Though completely happy to have made the move to America and to have become an American citizen, Pressler says his feelings for Israel today are “as strong as they have ever been. As a country, it gave me an education, freedom, hope. It supported me, and I see that it has created dignity for all the Jews, if they like it or not, if they’re Zionists or not.
“The love is very great, but it is enhanced by Sara’s love. And also, even though we pay a great deal of taxes in America, we have taxed ourselves, or she has taxed me and herself, to support Israel but not to get any honors or be praised for it. She is always invited to recognitions, but she never accepts. She always selects things; she has many water projects, which are vitally important. She also supported the houses for children who come from North Africa and were mistreated and therefore had great psychological problems. She supported the poor children who needed books to go to school. She supported a clinic that helped them to learn how to brush their teeth and helped them with education and training, all that. She also planted trees, 500 trees to this one or that.”

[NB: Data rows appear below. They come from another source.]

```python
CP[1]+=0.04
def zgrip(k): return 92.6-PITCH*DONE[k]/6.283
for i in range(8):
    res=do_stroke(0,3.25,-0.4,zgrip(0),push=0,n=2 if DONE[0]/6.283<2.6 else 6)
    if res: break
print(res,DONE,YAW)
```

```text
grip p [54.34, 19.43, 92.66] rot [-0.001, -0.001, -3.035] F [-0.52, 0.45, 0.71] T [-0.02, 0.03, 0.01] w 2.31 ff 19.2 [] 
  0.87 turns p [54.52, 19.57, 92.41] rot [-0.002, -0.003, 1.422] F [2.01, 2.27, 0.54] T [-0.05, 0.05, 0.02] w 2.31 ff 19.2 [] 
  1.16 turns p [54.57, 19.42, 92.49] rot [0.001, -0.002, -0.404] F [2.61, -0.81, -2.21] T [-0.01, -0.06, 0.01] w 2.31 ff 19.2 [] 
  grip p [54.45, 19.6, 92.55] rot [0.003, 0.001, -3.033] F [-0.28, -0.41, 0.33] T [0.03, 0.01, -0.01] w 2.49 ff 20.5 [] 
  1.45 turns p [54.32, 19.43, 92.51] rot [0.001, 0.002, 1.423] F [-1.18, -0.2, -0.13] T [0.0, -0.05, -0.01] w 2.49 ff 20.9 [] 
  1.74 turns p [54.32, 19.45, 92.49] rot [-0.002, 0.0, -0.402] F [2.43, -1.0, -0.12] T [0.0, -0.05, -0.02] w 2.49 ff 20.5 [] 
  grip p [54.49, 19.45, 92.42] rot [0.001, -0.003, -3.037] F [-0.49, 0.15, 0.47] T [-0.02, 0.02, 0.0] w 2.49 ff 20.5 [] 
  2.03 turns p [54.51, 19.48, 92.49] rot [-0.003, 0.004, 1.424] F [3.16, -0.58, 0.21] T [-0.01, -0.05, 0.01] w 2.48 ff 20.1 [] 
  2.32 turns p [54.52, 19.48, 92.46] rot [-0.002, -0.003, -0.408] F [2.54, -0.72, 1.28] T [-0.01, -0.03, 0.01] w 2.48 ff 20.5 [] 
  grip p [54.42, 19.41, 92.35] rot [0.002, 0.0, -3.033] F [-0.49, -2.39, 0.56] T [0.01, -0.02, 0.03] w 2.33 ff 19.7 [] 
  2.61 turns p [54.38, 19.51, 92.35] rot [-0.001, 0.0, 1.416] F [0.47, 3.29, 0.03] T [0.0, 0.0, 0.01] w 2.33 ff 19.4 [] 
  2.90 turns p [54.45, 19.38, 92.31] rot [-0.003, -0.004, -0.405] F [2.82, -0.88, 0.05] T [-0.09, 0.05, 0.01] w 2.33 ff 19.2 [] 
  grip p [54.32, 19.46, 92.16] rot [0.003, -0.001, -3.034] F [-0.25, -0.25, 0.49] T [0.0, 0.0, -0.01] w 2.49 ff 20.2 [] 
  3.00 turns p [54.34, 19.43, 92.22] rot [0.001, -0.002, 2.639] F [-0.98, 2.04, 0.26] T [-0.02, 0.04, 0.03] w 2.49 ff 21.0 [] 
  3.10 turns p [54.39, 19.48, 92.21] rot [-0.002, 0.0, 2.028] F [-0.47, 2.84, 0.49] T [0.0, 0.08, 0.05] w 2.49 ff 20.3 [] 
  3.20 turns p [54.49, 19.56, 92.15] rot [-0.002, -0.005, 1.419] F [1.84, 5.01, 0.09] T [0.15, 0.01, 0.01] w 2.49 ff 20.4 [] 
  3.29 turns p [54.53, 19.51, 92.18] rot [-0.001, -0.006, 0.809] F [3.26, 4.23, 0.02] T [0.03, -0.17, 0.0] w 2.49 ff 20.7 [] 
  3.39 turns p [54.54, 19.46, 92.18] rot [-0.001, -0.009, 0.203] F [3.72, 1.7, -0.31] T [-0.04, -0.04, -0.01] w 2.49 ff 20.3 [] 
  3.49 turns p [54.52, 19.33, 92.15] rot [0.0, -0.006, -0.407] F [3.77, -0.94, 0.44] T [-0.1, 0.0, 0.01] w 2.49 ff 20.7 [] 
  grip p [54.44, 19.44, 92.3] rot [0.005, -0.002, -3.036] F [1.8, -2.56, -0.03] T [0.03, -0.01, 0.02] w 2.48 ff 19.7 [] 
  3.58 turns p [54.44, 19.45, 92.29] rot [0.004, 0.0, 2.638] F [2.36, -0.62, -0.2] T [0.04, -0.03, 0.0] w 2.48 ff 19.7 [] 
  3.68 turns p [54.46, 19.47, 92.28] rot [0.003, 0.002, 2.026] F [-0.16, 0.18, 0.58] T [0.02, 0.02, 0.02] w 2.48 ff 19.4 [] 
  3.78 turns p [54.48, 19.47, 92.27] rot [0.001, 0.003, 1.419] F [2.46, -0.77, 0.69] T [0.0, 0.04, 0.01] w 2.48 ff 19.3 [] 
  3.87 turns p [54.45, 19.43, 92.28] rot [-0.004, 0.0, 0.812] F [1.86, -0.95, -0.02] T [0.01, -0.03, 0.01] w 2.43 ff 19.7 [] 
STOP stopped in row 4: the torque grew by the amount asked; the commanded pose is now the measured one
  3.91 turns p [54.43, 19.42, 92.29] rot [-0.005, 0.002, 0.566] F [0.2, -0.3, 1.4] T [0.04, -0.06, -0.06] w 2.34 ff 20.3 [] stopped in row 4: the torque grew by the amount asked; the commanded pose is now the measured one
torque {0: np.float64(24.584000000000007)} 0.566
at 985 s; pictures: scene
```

Pressler reiterates that he and Sara are extremely appreciative of what Israel gave them and that they both still have a passion for their homeland. “She always says, ‘You have to be grateful, because they saved your life.’ She was born there, therefore, she is grateful. She refused any luxury for herself. I didn’t do that, not as much, but she did. It is a passion for us, a passion in our house, I must say. Sara spoke only Hebrew with our children. She had me only speak German, and of course, in school they spoke English. So they really learned to understand three languages.”
Regardless of the couples’ continued passion for their homeland, they remain thrilled to be in America. “And then, of course,” Pressler says, “the greatest thing that happened in our lives was coming to Bloomington.”